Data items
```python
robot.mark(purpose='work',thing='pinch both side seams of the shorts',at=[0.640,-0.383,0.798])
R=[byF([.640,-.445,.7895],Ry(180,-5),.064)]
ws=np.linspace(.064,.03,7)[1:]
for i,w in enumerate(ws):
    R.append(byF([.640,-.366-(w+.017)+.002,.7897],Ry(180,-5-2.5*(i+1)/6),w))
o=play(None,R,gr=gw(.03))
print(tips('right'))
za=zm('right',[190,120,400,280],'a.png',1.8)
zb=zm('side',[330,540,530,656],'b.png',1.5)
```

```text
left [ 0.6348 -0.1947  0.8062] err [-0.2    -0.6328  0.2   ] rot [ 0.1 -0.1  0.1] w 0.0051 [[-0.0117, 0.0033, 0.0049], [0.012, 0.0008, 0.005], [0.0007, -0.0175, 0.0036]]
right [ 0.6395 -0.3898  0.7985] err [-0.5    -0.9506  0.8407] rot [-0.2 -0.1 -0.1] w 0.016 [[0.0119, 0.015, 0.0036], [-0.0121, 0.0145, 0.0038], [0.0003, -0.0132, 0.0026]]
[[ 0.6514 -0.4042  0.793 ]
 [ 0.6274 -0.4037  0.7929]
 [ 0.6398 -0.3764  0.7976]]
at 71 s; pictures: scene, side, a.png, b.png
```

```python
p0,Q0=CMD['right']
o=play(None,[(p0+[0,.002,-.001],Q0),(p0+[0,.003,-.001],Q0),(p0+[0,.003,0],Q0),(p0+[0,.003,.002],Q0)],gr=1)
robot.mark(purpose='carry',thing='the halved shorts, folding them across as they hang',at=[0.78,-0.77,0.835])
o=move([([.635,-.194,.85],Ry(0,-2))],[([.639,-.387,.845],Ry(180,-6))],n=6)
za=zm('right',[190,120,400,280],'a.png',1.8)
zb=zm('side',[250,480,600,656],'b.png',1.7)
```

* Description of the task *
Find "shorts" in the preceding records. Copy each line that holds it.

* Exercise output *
robot.mark(purpose='work',thing='pinch both side seams of the shorts',at=[0.640,-0.383,0.798])
robot.mark(purpose='carry',thing='the halved shorts, folding them across as they hang',at=[0.78,-0.77,0.835])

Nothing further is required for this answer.